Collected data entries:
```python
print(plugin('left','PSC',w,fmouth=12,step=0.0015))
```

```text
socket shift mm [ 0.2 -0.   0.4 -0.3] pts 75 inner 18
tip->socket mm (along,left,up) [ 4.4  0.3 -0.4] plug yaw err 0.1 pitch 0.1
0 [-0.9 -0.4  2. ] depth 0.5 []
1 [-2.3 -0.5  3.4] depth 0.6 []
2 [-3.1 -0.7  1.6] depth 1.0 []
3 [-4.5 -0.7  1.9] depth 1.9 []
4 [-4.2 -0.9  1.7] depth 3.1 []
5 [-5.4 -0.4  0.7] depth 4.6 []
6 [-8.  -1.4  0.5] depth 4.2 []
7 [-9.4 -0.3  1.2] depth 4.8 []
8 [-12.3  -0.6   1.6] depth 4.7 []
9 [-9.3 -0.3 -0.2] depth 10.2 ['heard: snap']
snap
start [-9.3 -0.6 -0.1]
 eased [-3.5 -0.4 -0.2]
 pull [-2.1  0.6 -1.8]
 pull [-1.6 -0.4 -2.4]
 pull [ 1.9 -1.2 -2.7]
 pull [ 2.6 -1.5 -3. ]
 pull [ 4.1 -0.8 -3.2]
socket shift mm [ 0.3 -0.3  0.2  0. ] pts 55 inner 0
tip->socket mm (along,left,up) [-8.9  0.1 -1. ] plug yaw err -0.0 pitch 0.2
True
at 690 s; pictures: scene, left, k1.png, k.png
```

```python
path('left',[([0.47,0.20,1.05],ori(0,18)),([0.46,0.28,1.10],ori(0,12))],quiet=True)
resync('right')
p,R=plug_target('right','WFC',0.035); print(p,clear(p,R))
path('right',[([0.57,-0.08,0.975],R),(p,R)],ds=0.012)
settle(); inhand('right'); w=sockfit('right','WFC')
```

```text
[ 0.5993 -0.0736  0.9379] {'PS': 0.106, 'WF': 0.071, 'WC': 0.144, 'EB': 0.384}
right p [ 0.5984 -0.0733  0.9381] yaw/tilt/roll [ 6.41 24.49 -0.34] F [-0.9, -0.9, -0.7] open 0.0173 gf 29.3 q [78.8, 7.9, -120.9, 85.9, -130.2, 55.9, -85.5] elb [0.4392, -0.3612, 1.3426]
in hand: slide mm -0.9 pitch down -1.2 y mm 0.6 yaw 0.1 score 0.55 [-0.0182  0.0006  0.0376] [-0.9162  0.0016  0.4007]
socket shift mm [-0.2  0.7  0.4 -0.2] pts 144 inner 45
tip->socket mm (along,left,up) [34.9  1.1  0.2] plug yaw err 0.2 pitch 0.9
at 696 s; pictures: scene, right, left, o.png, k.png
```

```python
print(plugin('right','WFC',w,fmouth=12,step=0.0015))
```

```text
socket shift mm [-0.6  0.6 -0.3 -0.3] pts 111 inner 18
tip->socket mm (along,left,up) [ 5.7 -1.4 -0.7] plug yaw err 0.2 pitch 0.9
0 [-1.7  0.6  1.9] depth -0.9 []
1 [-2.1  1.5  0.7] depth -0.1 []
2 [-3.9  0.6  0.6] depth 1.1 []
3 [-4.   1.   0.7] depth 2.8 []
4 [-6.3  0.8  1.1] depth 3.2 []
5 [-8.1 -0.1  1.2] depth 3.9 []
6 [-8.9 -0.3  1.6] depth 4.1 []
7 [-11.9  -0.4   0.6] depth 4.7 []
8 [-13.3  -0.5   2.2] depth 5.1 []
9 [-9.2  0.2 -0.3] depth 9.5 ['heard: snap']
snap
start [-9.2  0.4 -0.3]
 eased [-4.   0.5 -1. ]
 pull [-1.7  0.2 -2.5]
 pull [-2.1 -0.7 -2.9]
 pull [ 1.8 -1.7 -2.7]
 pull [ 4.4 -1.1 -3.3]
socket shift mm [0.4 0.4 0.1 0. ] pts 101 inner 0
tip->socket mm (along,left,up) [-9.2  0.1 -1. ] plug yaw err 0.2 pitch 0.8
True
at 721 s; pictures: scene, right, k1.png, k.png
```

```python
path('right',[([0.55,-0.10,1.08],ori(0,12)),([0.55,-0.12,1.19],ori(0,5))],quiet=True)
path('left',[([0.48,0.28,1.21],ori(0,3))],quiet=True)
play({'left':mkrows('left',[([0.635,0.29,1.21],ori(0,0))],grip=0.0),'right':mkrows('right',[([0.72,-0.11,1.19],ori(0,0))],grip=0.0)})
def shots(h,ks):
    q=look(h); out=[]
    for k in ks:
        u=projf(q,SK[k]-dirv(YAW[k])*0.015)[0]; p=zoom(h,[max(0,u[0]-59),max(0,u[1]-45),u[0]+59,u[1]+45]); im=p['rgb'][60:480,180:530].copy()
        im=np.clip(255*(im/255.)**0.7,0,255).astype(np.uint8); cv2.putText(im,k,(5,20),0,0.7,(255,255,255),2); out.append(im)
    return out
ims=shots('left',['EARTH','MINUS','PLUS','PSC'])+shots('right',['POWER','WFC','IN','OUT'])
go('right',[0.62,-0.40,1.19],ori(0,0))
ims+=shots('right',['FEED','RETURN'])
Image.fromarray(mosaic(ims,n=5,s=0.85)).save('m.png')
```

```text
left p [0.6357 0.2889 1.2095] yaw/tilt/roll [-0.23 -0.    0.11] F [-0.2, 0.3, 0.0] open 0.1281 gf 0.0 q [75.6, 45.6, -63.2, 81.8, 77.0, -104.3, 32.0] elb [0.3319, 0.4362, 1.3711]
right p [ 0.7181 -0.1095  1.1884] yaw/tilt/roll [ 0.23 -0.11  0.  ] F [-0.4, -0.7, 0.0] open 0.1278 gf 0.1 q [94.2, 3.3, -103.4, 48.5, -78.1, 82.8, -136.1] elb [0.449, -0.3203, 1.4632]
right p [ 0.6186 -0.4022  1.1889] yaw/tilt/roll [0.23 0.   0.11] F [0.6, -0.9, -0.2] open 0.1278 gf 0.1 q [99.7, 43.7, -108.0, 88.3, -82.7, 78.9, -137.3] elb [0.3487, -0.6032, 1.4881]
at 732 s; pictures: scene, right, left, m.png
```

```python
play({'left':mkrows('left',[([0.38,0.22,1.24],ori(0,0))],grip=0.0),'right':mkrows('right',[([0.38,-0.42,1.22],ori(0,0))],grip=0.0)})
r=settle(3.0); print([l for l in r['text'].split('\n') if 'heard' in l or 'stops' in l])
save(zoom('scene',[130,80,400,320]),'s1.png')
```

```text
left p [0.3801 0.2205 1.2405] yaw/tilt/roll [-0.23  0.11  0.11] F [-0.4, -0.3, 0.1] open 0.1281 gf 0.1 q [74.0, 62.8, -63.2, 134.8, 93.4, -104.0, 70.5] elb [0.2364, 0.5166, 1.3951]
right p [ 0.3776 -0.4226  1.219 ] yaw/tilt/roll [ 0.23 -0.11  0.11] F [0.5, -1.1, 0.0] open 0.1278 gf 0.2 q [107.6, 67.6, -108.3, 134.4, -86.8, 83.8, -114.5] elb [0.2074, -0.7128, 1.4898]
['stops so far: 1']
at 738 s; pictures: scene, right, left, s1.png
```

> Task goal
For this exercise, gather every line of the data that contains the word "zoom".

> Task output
        u=projf(q,SK[k]-dirv(YAW[k])*0.015)[0]; p=zoom(h,[max(0,u[0]-59),max(0,u[1]-45),u[0]+59,u[1]+45]); im=p['rgb'][60:480,180:530].copy()
save(zoom('scene',[130,80,400,320]),'s1.png')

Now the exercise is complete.